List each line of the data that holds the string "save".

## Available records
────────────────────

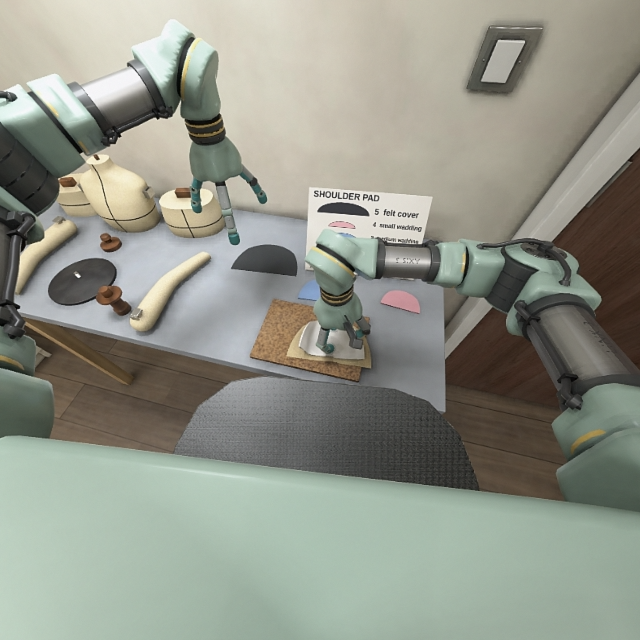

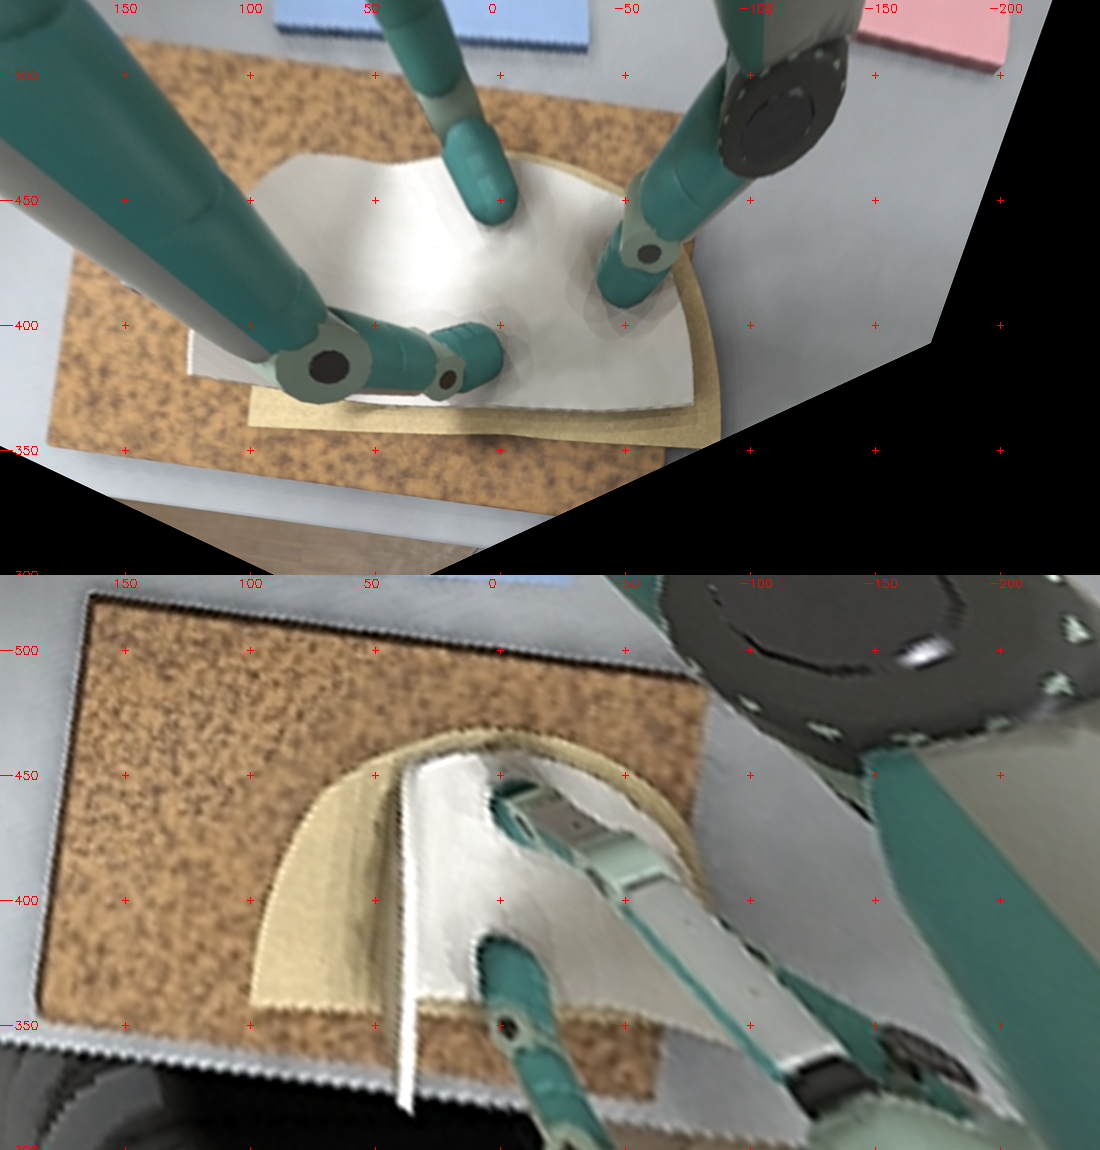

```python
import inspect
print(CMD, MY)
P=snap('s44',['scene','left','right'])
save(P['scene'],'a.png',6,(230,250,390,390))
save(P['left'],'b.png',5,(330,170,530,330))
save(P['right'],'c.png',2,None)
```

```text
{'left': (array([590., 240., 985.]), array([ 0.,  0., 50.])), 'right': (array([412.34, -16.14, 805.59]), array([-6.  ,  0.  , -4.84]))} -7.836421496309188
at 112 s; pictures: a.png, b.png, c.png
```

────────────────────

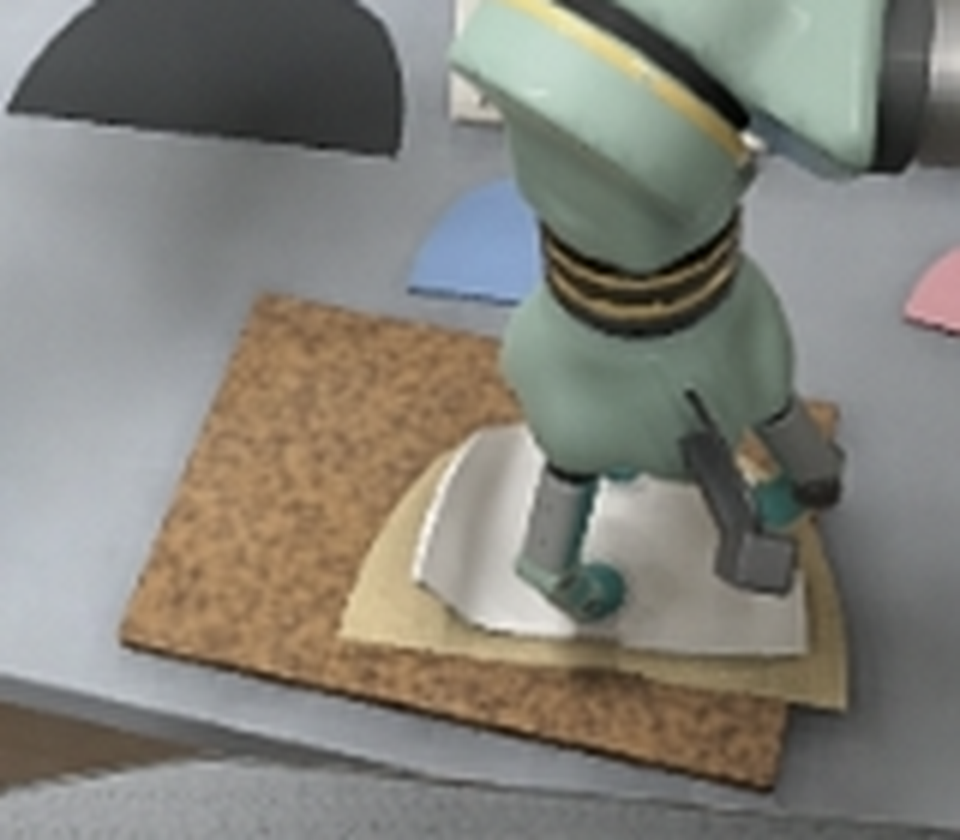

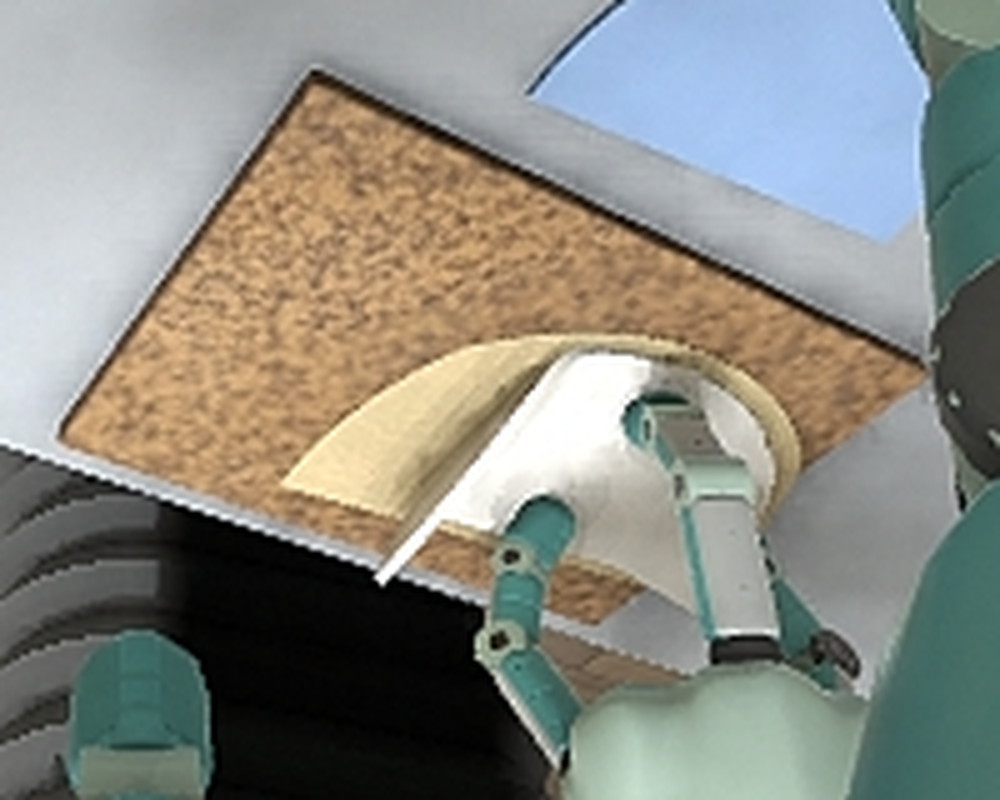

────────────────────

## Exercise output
save(P['scene'],'a.png',6,(230,250,390,390))
save(P['left'],'b.png',5,(330,170,530,330))
save(P['right'],'c.png',2,None)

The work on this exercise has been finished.